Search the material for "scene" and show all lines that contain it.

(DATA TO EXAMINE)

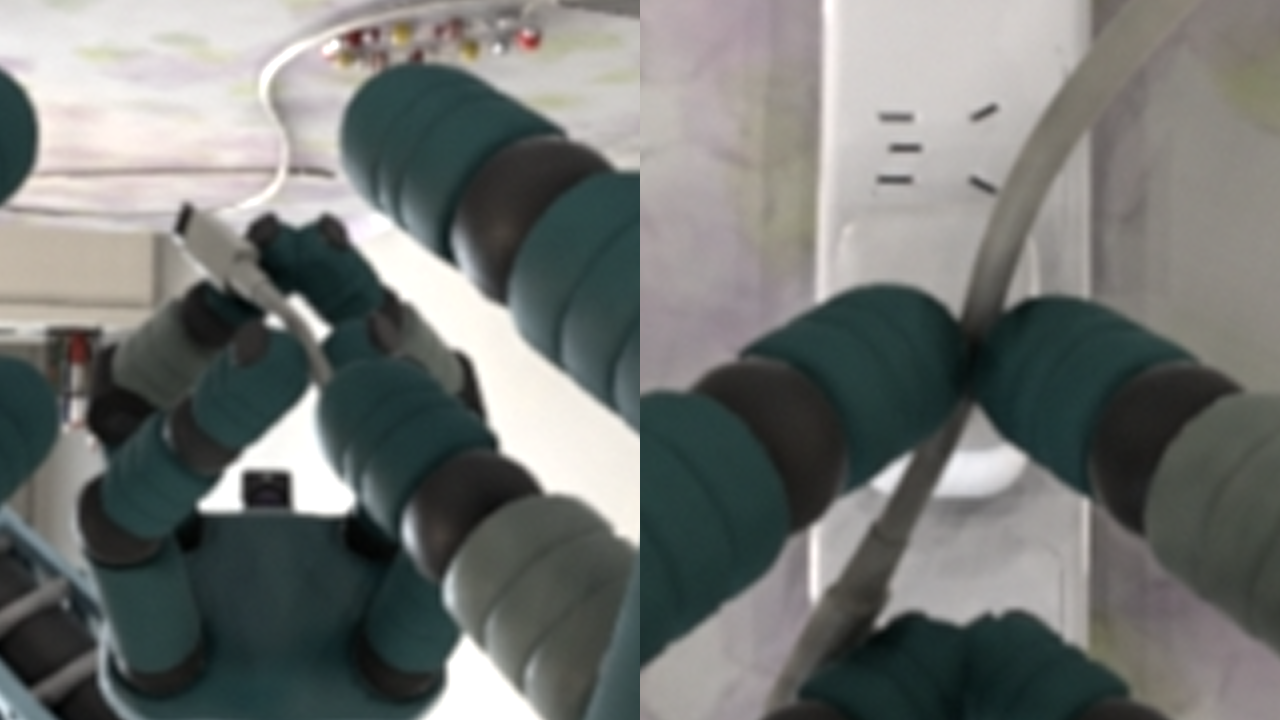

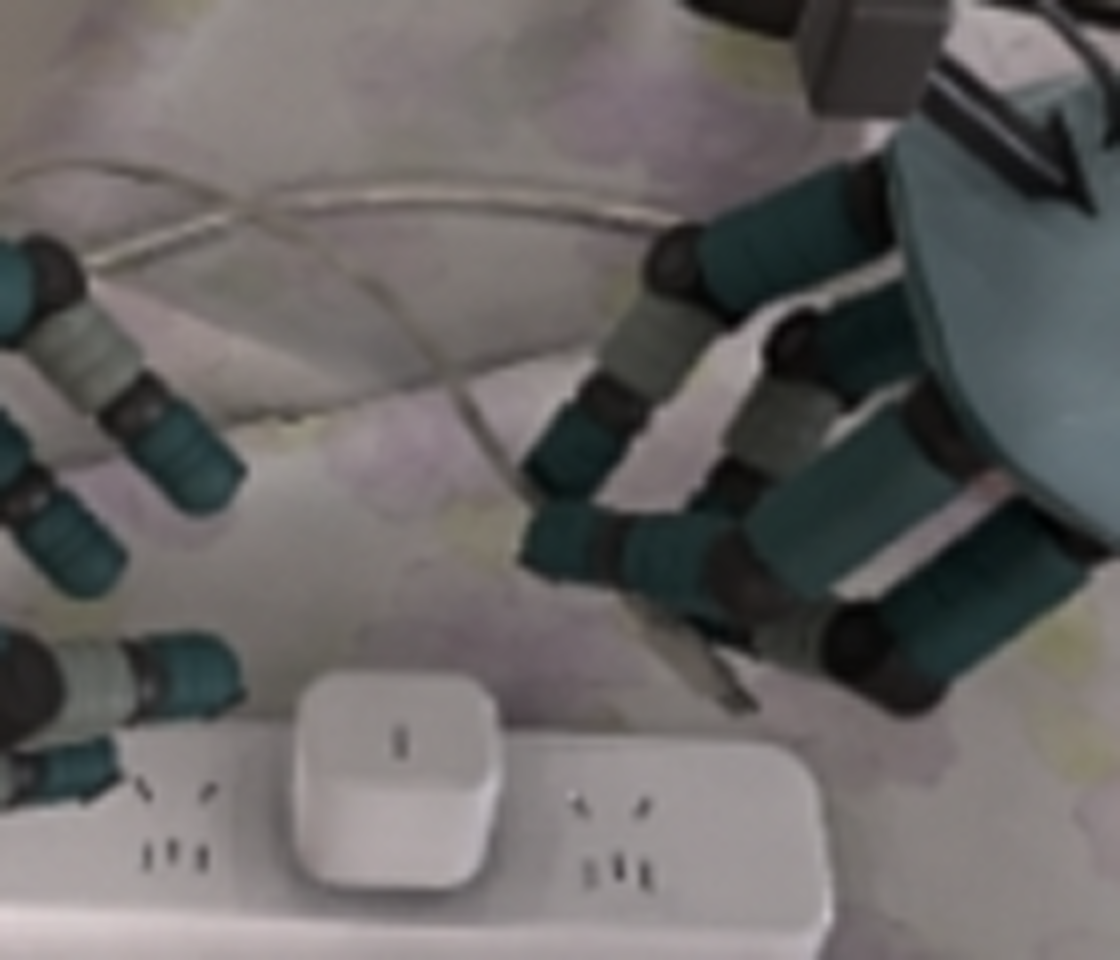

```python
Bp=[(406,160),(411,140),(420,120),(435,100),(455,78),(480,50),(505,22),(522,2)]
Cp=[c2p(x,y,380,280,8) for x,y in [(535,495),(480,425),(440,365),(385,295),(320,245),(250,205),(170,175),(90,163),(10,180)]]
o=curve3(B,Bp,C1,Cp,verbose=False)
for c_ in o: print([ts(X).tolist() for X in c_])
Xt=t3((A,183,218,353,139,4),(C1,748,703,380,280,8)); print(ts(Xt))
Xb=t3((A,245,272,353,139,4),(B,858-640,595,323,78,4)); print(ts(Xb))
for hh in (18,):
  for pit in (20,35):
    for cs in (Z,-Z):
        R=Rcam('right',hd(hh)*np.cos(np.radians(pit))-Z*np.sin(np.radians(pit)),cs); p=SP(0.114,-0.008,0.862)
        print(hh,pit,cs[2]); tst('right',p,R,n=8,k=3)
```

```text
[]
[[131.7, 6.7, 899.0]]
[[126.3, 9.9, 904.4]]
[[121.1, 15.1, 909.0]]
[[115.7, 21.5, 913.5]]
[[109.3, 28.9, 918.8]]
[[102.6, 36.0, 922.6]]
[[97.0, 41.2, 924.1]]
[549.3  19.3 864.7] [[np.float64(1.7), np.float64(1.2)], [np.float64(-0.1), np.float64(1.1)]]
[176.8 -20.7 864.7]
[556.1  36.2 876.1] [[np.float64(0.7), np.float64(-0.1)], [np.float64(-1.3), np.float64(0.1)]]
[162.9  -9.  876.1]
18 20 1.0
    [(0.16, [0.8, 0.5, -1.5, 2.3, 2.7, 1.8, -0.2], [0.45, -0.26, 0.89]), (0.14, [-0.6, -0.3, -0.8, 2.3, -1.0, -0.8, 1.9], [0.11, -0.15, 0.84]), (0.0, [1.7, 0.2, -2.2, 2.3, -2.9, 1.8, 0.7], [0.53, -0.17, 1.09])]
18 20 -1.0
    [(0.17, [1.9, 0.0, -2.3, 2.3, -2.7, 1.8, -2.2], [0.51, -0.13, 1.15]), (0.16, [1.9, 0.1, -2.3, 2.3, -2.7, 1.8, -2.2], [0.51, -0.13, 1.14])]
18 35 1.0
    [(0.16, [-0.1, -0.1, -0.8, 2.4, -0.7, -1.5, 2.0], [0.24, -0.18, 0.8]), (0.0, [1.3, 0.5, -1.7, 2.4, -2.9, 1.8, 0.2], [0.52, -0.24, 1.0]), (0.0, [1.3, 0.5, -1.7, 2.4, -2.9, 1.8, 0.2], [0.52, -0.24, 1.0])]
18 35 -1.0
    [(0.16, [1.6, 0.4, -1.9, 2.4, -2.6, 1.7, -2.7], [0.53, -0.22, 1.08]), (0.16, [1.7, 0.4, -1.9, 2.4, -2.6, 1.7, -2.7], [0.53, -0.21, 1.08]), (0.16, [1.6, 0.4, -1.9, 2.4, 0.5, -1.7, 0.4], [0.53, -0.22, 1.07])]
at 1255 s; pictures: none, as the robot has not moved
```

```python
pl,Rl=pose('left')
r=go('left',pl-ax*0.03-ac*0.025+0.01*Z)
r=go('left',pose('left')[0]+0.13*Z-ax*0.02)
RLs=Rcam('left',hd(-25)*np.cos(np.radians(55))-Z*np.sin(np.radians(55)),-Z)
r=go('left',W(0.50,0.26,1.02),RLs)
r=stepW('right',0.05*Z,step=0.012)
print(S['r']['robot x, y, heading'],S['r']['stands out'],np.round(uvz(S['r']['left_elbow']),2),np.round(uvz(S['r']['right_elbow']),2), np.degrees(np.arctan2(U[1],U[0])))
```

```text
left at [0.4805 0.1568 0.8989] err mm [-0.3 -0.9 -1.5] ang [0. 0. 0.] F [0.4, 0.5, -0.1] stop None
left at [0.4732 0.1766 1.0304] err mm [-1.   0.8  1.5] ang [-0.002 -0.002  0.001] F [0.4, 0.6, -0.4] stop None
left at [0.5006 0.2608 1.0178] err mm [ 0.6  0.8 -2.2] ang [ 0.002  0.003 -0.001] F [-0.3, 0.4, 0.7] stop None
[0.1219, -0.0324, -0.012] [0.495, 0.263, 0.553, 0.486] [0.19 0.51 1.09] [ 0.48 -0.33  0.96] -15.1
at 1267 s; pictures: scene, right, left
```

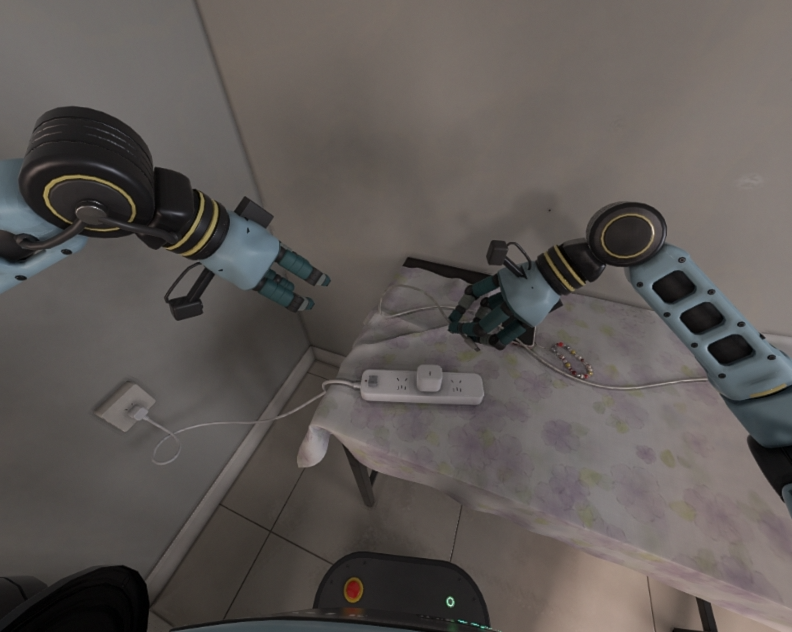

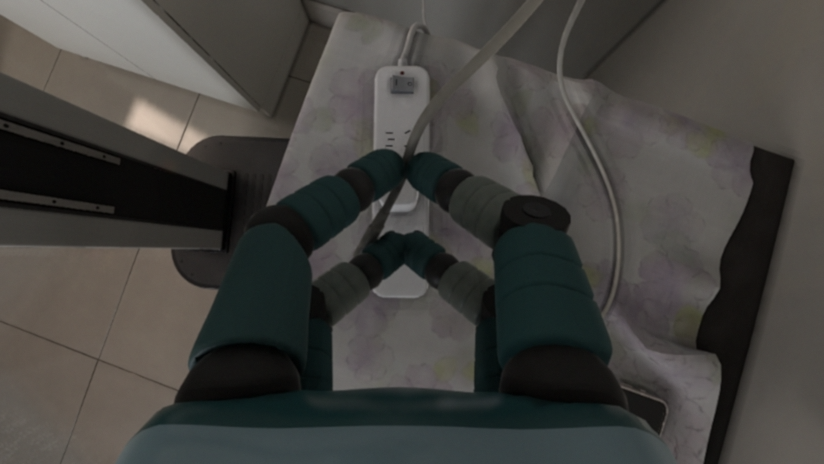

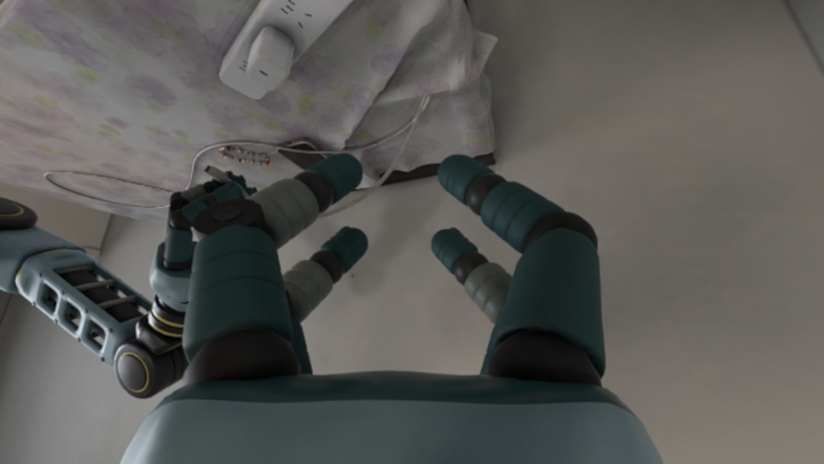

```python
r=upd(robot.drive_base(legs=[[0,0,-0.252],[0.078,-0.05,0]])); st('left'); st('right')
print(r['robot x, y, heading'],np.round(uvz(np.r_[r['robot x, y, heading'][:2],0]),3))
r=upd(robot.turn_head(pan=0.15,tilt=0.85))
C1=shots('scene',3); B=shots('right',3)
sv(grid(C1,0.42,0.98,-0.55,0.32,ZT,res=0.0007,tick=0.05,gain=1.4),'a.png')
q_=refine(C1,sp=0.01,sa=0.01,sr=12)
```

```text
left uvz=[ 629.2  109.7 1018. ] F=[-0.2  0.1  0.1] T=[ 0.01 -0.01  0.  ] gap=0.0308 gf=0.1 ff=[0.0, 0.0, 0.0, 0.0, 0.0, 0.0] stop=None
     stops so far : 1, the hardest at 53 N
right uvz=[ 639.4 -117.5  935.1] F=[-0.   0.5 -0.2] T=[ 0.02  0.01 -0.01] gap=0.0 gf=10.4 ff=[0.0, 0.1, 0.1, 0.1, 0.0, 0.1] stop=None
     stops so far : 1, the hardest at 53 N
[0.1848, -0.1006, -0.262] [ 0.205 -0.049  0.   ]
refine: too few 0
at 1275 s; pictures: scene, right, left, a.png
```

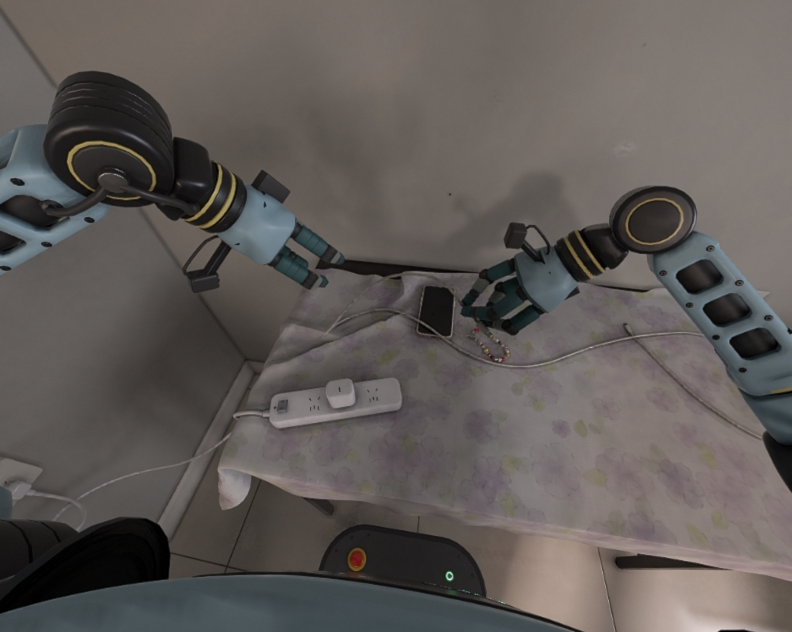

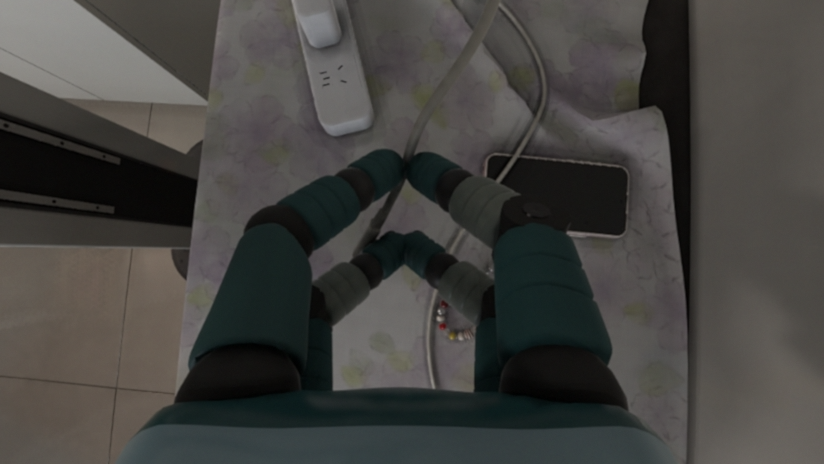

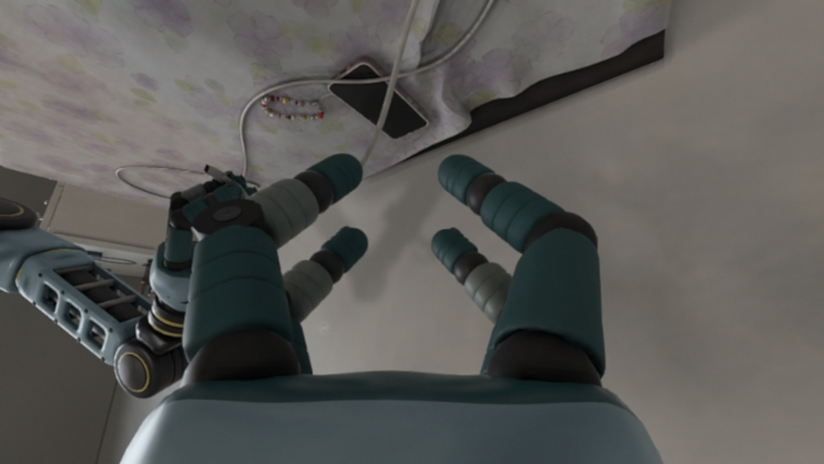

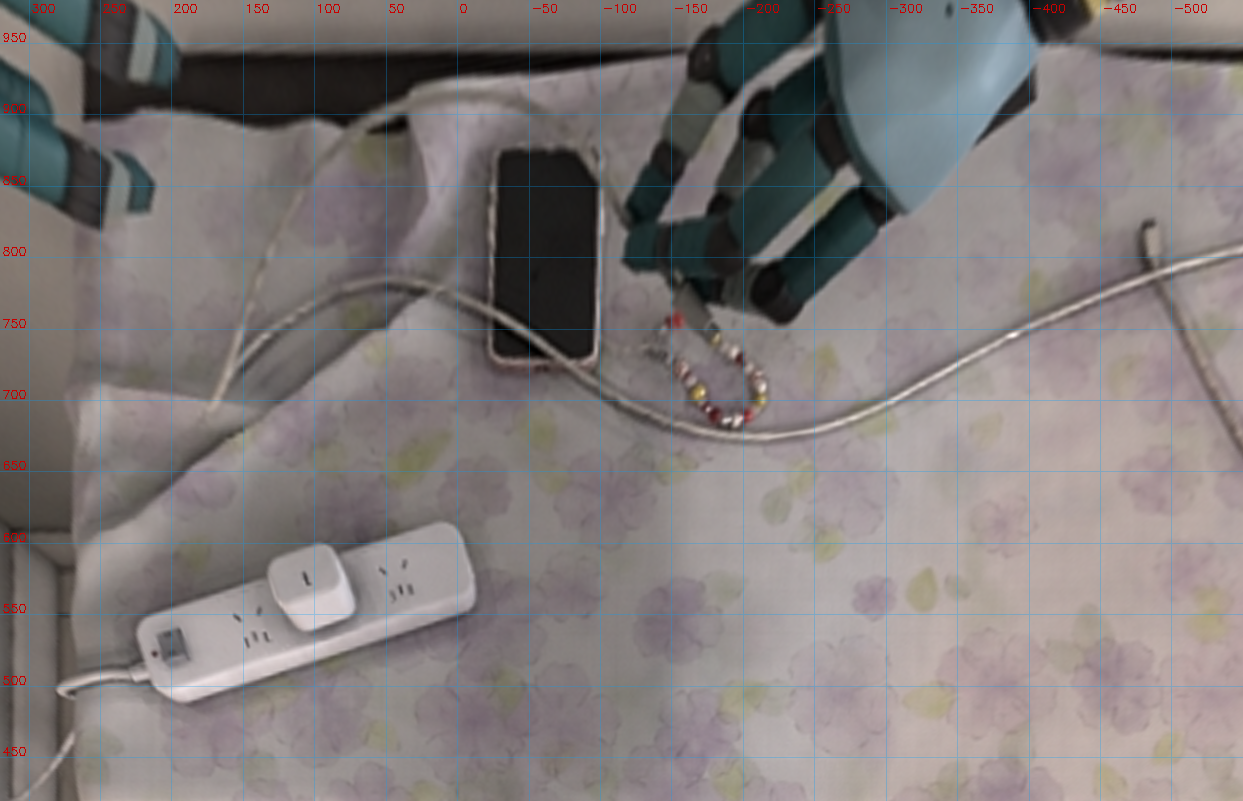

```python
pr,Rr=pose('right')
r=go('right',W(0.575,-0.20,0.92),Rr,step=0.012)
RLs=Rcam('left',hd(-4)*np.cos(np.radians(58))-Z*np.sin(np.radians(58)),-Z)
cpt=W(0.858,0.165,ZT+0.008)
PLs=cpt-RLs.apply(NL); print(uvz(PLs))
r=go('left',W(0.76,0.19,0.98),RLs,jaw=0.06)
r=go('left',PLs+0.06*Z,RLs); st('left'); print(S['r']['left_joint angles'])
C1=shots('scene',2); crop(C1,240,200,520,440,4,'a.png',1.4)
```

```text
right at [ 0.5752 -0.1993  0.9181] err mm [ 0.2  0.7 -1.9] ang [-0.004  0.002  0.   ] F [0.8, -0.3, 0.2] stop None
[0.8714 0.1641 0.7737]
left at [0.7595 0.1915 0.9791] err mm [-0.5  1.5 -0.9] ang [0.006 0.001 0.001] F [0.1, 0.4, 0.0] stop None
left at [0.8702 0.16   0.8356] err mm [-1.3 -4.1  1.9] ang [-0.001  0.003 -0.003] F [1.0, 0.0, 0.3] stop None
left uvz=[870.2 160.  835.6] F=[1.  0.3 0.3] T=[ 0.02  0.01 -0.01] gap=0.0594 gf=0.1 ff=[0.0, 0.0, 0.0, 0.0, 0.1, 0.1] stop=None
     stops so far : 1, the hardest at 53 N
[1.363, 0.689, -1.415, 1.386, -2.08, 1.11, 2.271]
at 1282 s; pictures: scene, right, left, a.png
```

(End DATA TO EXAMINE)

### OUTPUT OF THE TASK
at 1267 s; pictures: scene, right, left
C1=shots('scene',3); B=shots('right',3)
at 1275 s; pictures: scene, right, left, a.png
C1=shots('scene',2); crop(C1,240,200,520,440,4,'a.png',1.4)
at 1282 s; pictures: scene, right, left, a.png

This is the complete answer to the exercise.